Written by Amelia Ramsay. Solicitor, Doogue + George Defence Lawyers.
His areas of expertise include criminal defence, corporate corruption and compliance, inquests and enquiries, professional tribunals and human rights. He has practiced exclusively in the field of criminal defence work and ancillary human rights law since 1997. Paul Higham recently spoke at our ADLA conference about how you can protect your client who has been called as a witness in a commission or enquiry and the effect of the most recent cases on the powers of commissions.
“What is a fair trial?”, Paul Higham asked. Human rights are not infused in our criminal procedure. Delay, for example, on its own will never be enough to stop a trial or enable courts to intervene. Only at the point of irremediable defect will the Courts step in to prevent a miscarriage of justice.
We contrast Australian law with that of the UK. In the UK, Courts are required to intervene in order to prevent miscarriages of justice. An overarching sense of fairness is applied. The courts will not give forbearance to instances where a miscarriage of justice might occur such as in the case of R v Grant in 2006.
Comparatively, Australia does not abide with the same ethos as the UK, based on an adherence to the separation of powers. There is, within commissions, an exercise of compulsory power similar to the 15th to 17th century Star Chamber and its unjust application of due process.
The anti-corruption commissions are empowered to conduct compulsory examinations to aid their investigations. A person who is summoned by a commission as a witness must answer the questions asked or provide any required document or thing.
The commissions are able to abrogate the privilege against self-incrimination, albeit this power is usually balanced by the fact that answers given, or documents or things produced, cannot be used in evidence against the person in other judicial proceedings, subject to some exceptions. However, in many instances, witnesses have no rights, Paul Higham says this is a problem that needs to be addressed.
Investigation exists in largely the same realm. The rules of investigation cannot be set by the executive and they cannot be controlled.
So how can we protect our clients as witnesses?
Immunity Certificates are available in the Victorian Coroners Court where are witness is compelled to give evidence that may be self-incriminatory. The Certificate deems that the evidence given cannot be used against that witness in judicial proceedings.
It is important to be strategic, get a picture of what the investigation is aimed at, what is the purpose, and make a forensic judgment about what direction the investigation is likely to go in. Ask what part your client is going to play. Where your client is the focus of the investigation, Paul Higham suggests two options:-
- Androtti Defence. Deny everything.
- Confess everything in the hope of compromising any subsequent prosecution.
There are four important cases:-
- X7 & Anor v Australian Crime Commission  HCA 29
A person charged with an indictable Commonwealth offence cannot be required to answer questions before his or her trial about the subject matter of the offence.

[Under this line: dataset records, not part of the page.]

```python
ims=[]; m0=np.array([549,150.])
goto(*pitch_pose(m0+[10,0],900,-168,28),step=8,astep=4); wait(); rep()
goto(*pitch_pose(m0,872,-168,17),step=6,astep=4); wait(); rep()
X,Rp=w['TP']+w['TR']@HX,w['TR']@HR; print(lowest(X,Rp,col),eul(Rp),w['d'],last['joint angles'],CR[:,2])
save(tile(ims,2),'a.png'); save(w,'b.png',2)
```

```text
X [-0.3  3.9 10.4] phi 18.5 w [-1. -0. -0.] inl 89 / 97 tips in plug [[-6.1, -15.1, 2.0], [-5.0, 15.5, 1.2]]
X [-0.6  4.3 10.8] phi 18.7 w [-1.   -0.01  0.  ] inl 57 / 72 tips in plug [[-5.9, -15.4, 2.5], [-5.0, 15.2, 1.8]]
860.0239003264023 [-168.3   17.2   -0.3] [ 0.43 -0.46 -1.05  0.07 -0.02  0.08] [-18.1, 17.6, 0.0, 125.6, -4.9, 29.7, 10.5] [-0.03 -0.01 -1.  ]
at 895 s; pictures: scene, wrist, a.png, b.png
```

- Jason Lee & Anor V New South Wales Crime Commission  HCA 39
There was a risk that the subject matter of those examinations would overlap with the subject matter of the pending criminal proceedings. A judge of the Supreme Court held that the risk such examinations posed to the fairness of the appellants’ pending trials may not be avoided by provisions of the Act.
- Lee v The Queen (2014) 308 ALR 252
The High Court quashed the appellants’ convictions and ordered that a new trial be had, on the basis that there had been a miscarriage of justice, by reason of the prosecution’s possession and possible use of the appellants’ evidence given before the Commission.

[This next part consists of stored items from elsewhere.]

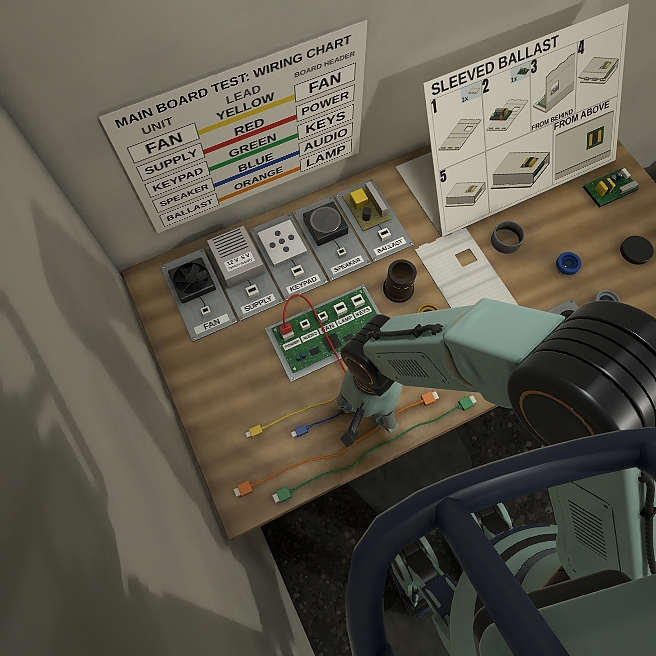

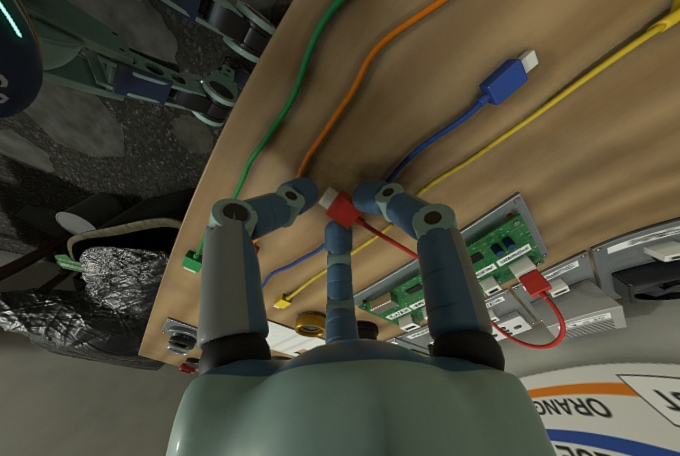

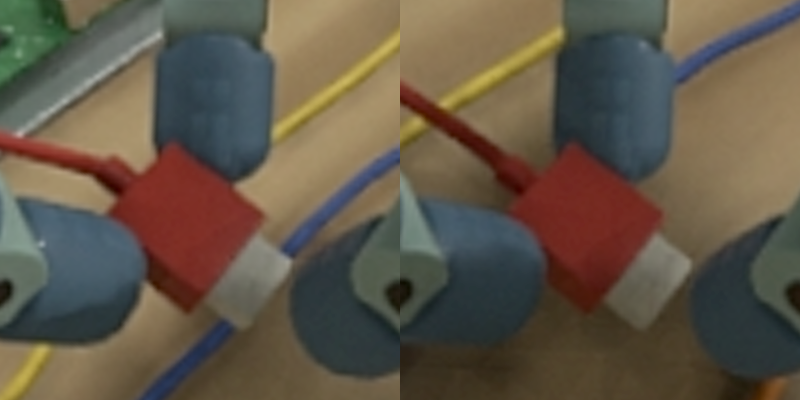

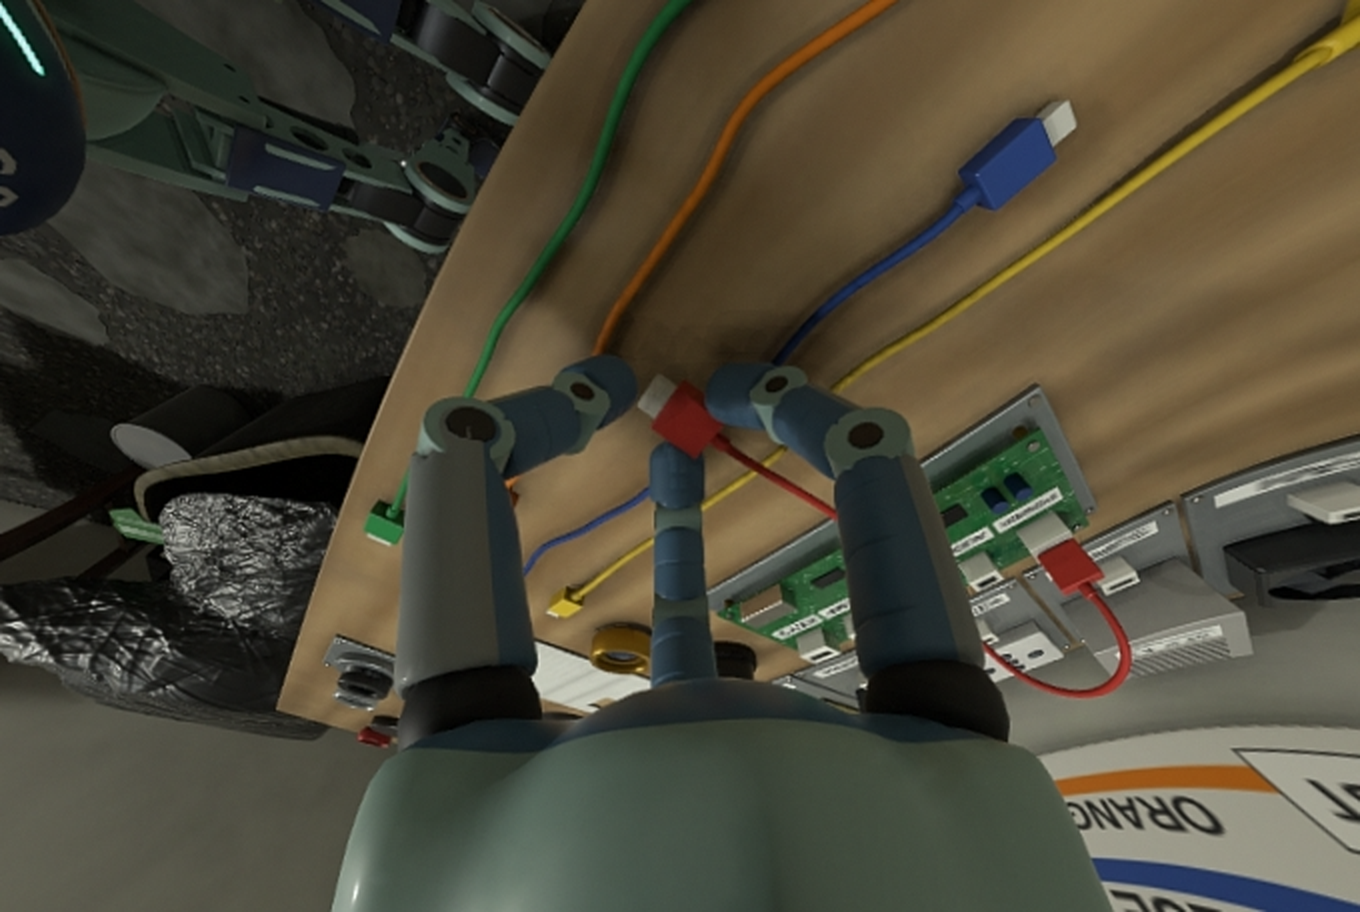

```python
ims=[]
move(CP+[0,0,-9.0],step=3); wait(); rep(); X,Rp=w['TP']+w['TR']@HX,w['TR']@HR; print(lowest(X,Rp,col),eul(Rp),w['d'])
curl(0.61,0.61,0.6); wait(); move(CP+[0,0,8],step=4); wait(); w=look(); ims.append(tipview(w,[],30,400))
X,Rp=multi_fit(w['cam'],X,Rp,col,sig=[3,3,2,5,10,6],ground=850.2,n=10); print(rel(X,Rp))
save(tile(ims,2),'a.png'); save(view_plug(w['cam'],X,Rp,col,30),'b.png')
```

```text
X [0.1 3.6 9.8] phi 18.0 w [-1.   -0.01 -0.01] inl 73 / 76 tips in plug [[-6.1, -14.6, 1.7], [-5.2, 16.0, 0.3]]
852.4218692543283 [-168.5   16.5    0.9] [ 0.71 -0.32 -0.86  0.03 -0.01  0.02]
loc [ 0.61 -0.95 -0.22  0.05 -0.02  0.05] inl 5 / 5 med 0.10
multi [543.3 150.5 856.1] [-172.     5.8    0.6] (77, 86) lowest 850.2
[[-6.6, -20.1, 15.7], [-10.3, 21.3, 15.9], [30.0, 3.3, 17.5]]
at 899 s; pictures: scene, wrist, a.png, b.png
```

- Commissioner of the Australian Federal Police & Ors v Zhao  HCA 5
The Court found that the interests of justice were not served by requiring the second respondent to defend the forfeiture proceedings or pursue the exclusion proceedings before his criminal proceedings were finalised.
- Prosecution might use information as they did in Lee. That would be pre-trial preparation. If cross-over can be identified in relation to what was actually said in examination in a commission – Seek a stay.
- Prosecution may not have what you said but they may know what you said. Seek a stay.
- A court’s power extends to preventing the prosecution from obtaining an ‘unfair forensic advantage’ from evidence obtained by compulsory examinations that are carried out by the executive – as per Crennan and Kiefel.
These four cases have raised the public policy in this area and it continues to develop. Paul Higham argues that these cases have acted to constrain derivative use. We have a duty to protect processes. It is in the public policy. They will inform forensic choices in commissions and in seeking to stop prosecutions that ensue.